In quel frangente, il vulcanico patron del Cagliari ruppe gli indugi accampando giusta causa. I motivi? Top secret, ma evidentemente gravissimi per arrivare alla rescissione unilaterale del contratto, pratica ardita nel calcio.
Mentre gli esoneri abbondano, i licenziamenti di allenatori sono eventi più unici che rari. Segno che le società, pur tra alti e bassi, preferiscono sempre lasciarsi una porta aperta con gli ex.
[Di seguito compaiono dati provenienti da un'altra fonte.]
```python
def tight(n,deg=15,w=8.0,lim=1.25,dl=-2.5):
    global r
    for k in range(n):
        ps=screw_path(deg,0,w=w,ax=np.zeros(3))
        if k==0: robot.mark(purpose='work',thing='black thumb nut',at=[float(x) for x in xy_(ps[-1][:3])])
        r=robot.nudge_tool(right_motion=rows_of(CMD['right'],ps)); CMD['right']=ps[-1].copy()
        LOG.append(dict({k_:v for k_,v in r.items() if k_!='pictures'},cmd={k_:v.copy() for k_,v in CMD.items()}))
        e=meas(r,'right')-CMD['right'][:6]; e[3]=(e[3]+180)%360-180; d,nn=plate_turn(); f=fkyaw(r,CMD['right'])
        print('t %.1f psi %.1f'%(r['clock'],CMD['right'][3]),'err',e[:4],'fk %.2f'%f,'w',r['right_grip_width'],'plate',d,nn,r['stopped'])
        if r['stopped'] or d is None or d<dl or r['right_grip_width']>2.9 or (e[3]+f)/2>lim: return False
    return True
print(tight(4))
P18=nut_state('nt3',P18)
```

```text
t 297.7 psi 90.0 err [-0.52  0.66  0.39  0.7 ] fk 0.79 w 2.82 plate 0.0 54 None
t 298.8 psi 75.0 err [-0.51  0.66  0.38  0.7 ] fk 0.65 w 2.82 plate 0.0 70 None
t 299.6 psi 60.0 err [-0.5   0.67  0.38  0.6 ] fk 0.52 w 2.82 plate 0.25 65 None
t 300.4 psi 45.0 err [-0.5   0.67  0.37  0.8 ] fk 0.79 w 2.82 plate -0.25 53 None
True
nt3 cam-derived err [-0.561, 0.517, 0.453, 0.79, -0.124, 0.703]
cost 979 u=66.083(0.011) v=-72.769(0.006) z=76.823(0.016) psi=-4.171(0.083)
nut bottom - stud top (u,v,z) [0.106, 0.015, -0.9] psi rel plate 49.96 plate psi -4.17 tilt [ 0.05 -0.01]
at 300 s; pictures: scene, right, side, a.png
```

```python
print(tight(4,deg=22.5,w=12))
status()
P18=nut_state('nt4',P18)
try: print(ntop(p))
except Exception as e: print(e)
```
QUANDO L’ESONERO È DI MODA
La girandola di panchine in Serie A non accenna a placarsi. Prima di Mourinho, altri 5 tecnici avevano già salutato anzitempo in questa tribolata stagione. Da Aurelio Andreazzoli a Paolo Zanetti (Empoli), passando per Rudi Garcia (Napoli), Andrea Sottil (Udinese) e Paulo Sousa (Salernitana): tutti travolti dal vortice incessante di risultati e aspettative.
E la sensazione è che non sia ancora finita qui. Tra presidenti impazienti e piazze incandescenti, è probabile che altri allenatori saliranno presto sul valzer, tra esoneri, dimissioni e divorzi consensuali. Del resto il pallone è questo: panchine bollenti, poltrone traballanti e stipendi garantiti. Per i tecnici, anche quando finisce è solo un arrivederci.